From: Canada, A Regional Analysis; Putnam and Putnam; 1970; JM Dent.

This view of Halifax comes from the 1960s. Downtown Halifax is at the centre, bottom. Dartmouth is across the harbour. To the right is the Atlantic Ocean, to the left is Bedford Basin - an excellent sheltered area in which trans-Atlantic wartime convoys were assembled. 

'The Narrows' was the location of the Halifax Explosion of December 6, 1917. Three piers at the right extremity of Halifax mark the location of the CNR yard - completed after the Great War; the passenger station; and today's modern container port.

The Angus L Macdonald Bridge connects Halifax and Dartmouth at the Narrows - it was built between 1952 and 1955. It is a suspension bridge, designed to clear the superstructures of merchant and military ships using the inner harbour. 

While cross-harbour ferry transportation was particularly busy with people commuting back and forth during the years of World War Two ... there was no cross-harbour ferry for railcars between the two cities.

Here is a historical curiosity ... there had been a double-tracked railway bridge across the harbour ...
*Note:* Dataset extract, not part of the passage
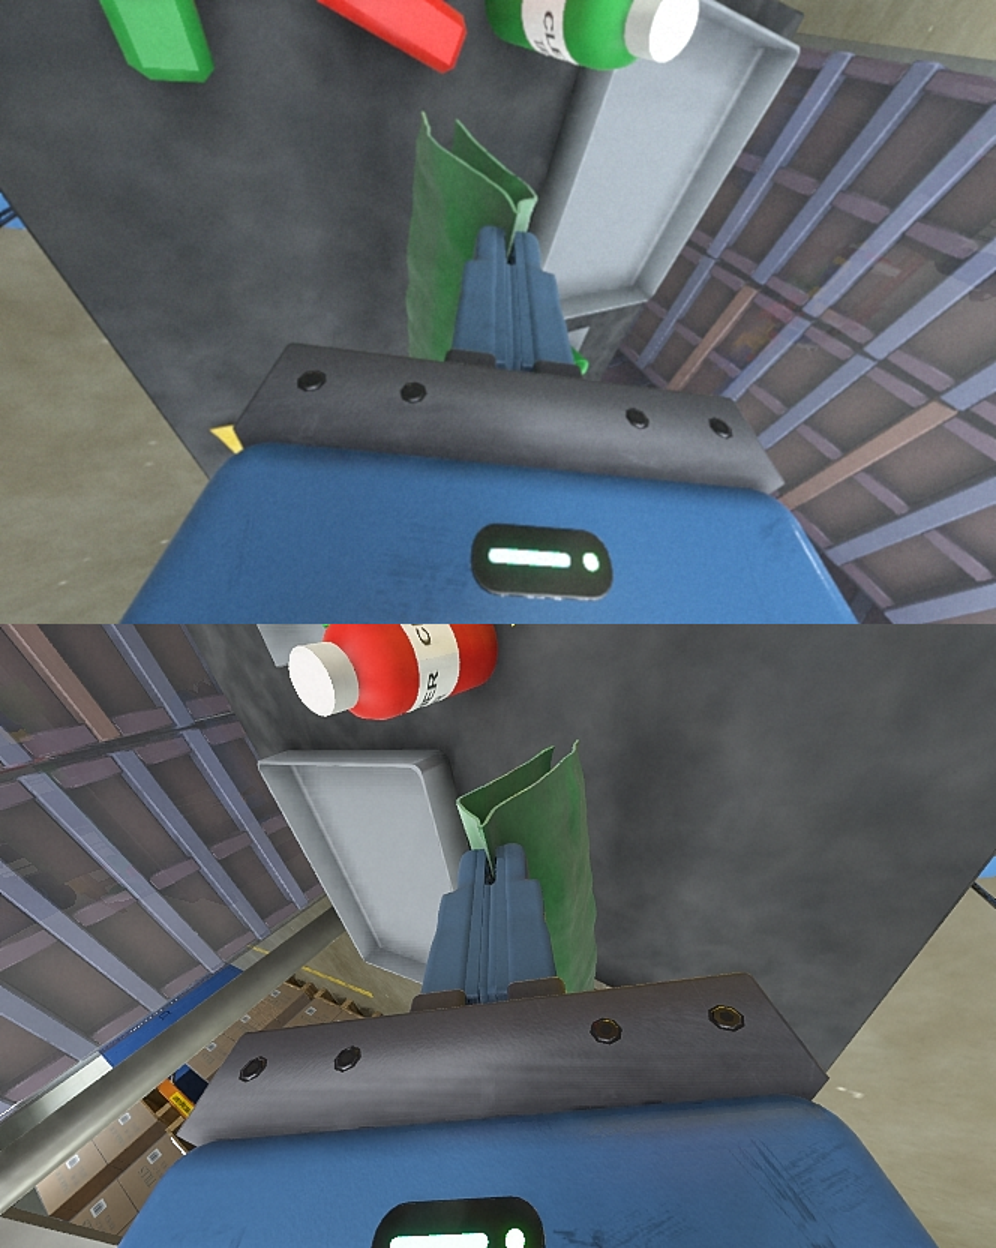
The Halifax and Eastern Railway Company twice built a railway bridge across at the Narrows. In 1884, construction started to build the bridge to connect the Woodside sugar refinery near Dartmouth to the Intercolonial Railway's Richmond Yards. This was a low wooden trestle bridge with a steel swing-span mounted on stone abutments. The first train travelled across the double-track structure in 1885 and the bridge was destroyed in a storm in 1891 ...

Caution suggested the idea of building track to Dartmouth by land from the head of Bedford Basin. However, they ignored caution and immediately rebuilt the bridge. It floated away for good in 1891, leaving 23 cars stranded at Dartmouth. 
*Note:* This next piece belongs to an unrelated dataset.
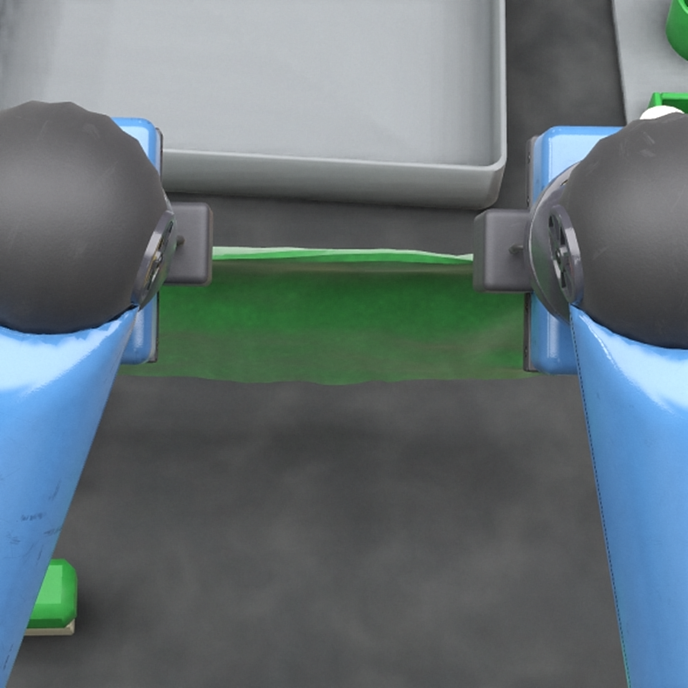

Since then, Windsor Junction has linked the land-based railway lines of Dartmouth and Halifax. 

As you can imagine, there was a very high level of shipping activity through The Narrows, particularly for the purposes of assembling wartime convoys. It seems likely that having the obstruction of a railway swing bridge across this busy area would not have been tolerated for long, had the bridge survived.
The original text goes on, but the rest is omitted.